As orelhas, antes empinadas e atentas – já nem se lembrava de quando – eram sustentadas por uma armação colorida afivelada em sua cara com dois objetivos: um, disfarçar o olho praticamente cego; outro, dar sustentação a uma das orelhas transformada em acento circunflexo após um ferimento e o ataque das moscas varejeiras. Quando se fez a troca das mulas pelo cavalo à noite, tanto o olho cego, como a orelha “cabana” passaram despercebidos.

A artista internacional de duvidosas habilidades como equilibrista e, atriz ainda mais duvidosa, era aclamada pelo dono do circo e apresentador que, com seu megafone, roupas coloridas e estapafúrdias, rematadas por uma cartola verde e vermelha gritava a plenos pulmões: respeiiiiiiitááááááááelpúúúúblico, com vocês a artista internacional Ivaaaaaaaanna Rooooossss.......koff.

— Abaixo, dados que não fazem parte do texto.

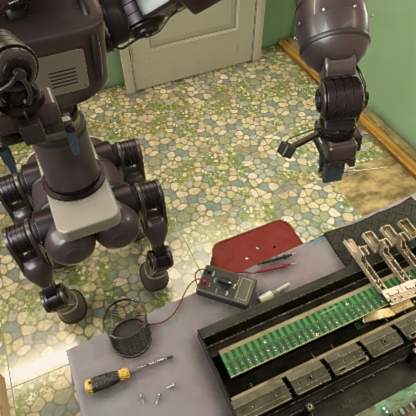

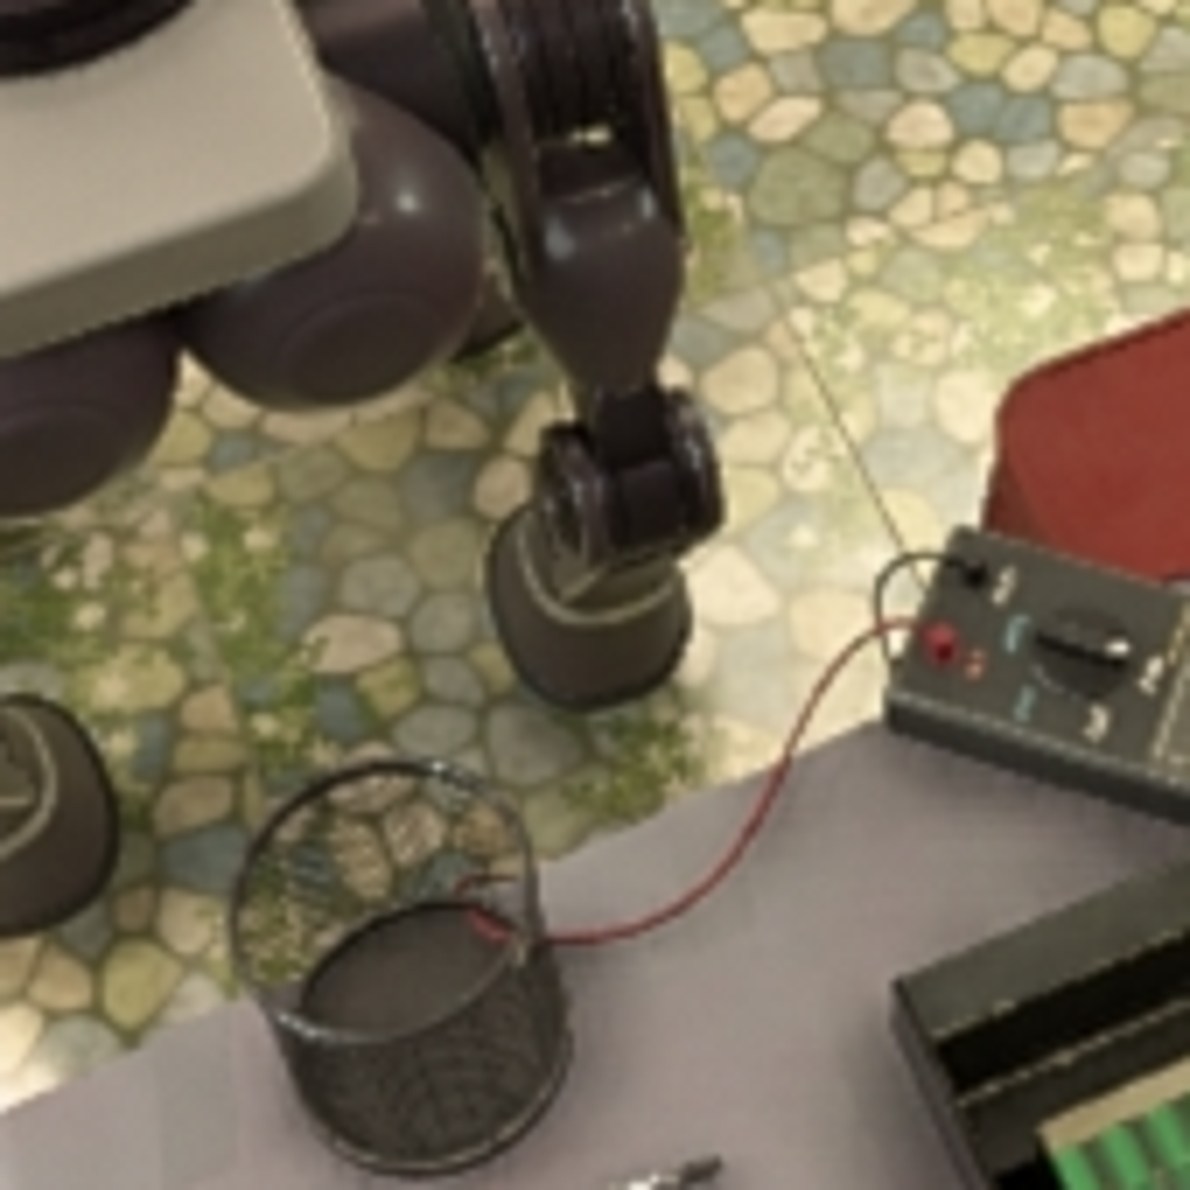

E, lá se ia Athos, encimado pela artista assentada de lado em seu lombo, coberto por quatro almofadas coloridas, andando lentamente. Nada de trotes, pois somente no picadeiro poderia ser levado a fazer algum esforço.

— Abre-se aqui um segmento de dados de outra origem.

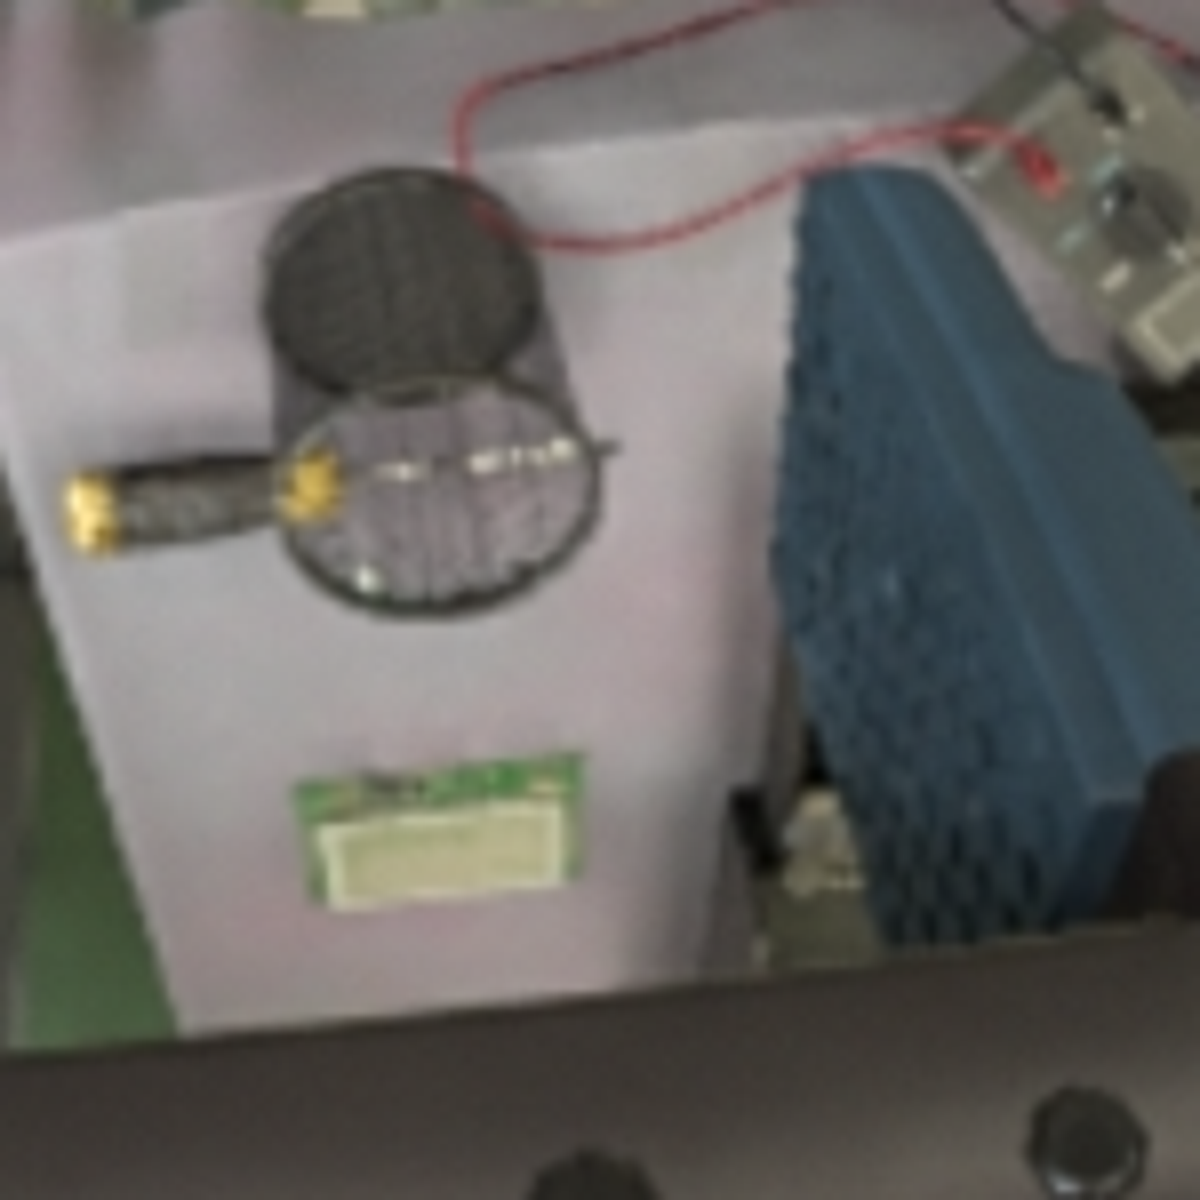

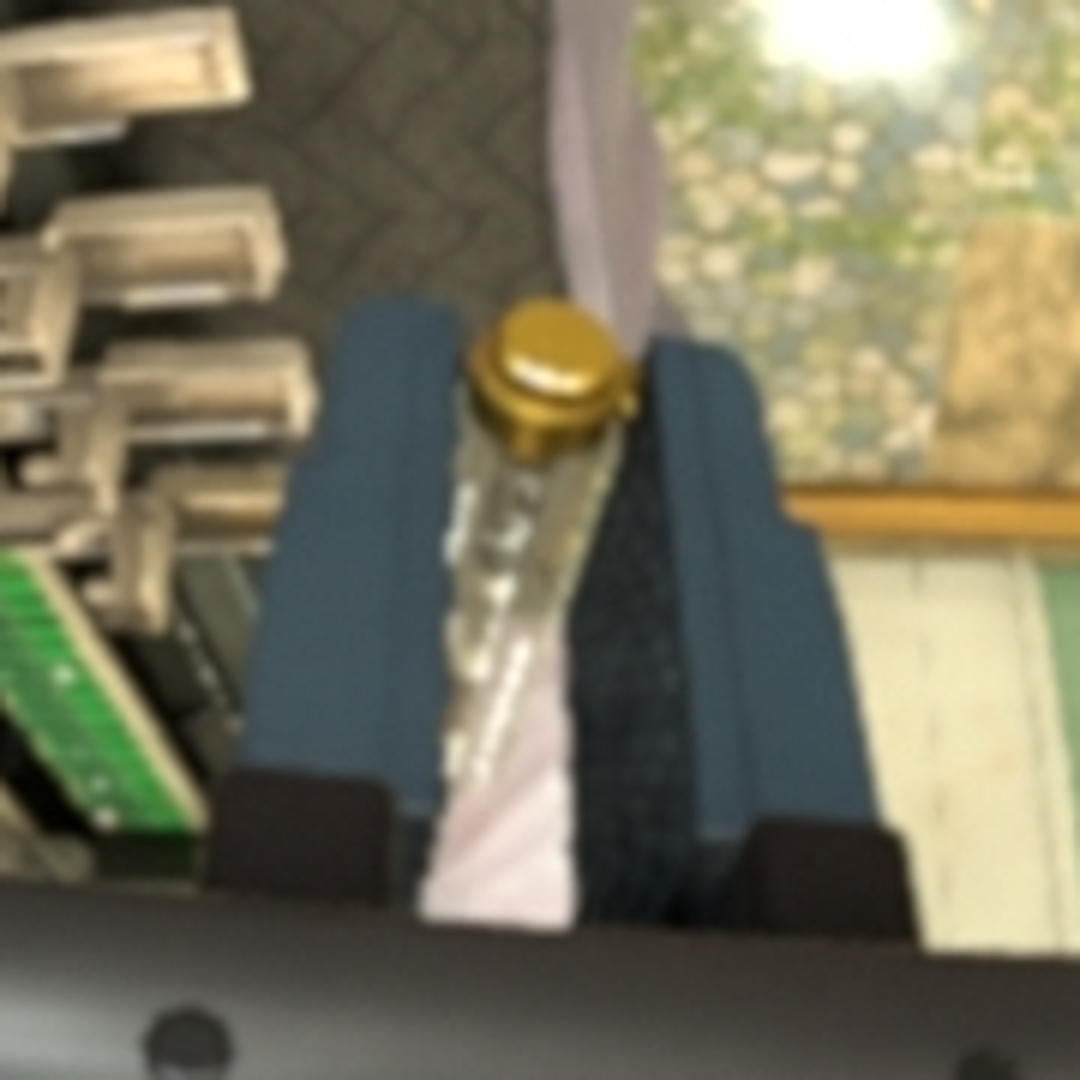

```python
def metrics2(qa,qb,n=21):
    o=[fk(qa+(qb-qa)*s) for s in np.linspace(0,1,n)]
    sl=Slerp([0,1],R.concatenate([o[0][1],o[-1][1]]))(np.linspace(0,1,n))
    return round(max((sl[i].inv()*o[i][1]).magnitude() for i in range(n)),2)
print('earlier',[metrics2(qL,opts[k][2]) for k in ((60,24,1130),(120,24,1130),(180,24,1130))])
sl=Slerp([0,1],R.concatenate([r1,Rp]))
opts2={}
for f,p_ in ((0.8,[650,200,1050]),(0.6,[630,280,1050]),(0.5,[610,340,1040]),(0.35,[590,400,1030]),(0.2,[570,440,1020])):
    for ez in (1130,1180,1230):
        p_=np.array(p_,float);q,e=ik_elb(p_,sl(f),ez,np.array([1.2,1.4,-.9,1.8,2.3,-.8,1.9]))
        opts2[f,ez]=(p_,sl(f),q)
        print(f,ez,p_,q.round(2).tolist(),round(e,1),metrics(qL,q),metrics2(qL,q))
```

Um cachorro magro e de cor indefinida, com sarnas pelo corpo, acompanhava o desfile, muito embora olhasse furtivo e desconfiado para o leão que dormia. Resto de sofrimento, adotara a máxima: um olho no padre, outro na missa; um olho no gato, outro no peixe.

Ivana Roskoff, a artista internacional, nascida Raimunda da Anunciação, retirante dos sertões da Paraíba, conheceu o dono do circo há seis longos anos e com ele se amasiou. De vida dura e difícil, perambulando por bordéis, sem ninguém neste mundo de meu Deus, a lide circense surgiu como uma oportunidade, ainda que distante. Encantou-se com o nome e gostava que a chamassem de Ivana. Soubessem na sua terra natal e roeriam as unhas.

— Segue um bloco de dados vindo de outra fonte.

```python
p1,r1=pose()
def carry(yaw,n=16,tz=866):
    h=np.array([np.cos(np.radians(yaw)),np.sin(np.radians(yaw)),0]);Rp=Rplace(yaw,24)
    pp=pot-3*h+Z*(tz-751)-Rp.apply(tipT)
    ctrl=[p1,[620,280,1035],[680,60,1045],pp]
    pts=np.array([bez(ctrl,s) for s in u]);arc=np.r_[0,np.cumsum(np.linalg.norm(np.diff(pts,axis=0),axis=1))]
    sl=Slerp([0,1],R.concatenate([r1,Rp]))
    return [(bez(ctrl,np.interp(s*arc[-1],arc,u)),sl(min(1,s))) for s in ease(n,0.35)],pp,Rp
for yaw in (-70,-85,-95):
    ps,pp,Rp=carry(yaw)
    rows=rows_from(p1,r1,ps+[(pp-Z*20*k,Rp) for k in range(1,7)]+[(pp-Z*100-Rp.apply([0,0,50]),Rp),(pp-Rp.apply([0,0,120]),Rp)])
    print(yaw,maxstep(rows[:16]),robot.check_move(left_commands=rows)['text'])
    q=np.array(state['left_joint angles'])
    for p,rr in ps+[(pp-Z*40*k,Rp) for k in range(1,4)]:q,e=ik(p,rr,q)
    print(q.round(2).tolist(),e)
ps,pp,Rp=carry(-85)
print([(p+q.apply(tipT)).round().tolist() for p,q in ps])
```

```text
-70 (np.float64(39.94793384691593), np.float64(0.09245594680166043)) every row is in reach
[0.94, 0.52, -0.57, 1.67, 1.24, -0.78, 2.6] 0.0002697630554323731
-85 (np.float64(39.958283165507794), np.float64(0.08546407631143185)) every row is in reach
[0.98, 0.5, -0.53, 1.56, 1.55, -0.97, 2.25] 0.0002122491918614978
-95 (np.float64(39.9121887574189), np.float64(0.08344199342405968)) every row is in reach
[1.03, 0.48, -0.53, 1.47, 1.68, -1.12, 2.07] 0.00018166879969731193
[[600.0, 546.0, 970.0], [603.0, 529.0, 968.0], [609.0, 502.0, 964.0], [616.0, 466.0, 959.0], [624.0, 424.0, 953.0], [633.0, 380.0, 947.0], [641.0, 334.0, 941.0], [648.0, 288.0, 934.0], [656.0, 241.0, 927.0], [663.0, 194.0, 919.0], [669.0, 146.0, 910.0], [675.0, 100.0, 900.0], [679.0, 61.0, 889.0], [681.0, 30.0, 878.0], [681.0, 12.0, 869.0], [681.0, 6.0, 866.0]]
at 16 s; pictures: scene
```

Às vezes, não muito raro, batia uma saudade danada da vida mundana, ainda que de muitos homens e escassos amores.

Sob as roupas tão sumárias quanto lhe era permitida pelos espartilhos e cintas que tentavam, infrutiferamente e apesar do esforço, dar ao corpo vencido e atropelado pelos tempos uma forma razoável, o resultado era desanimador.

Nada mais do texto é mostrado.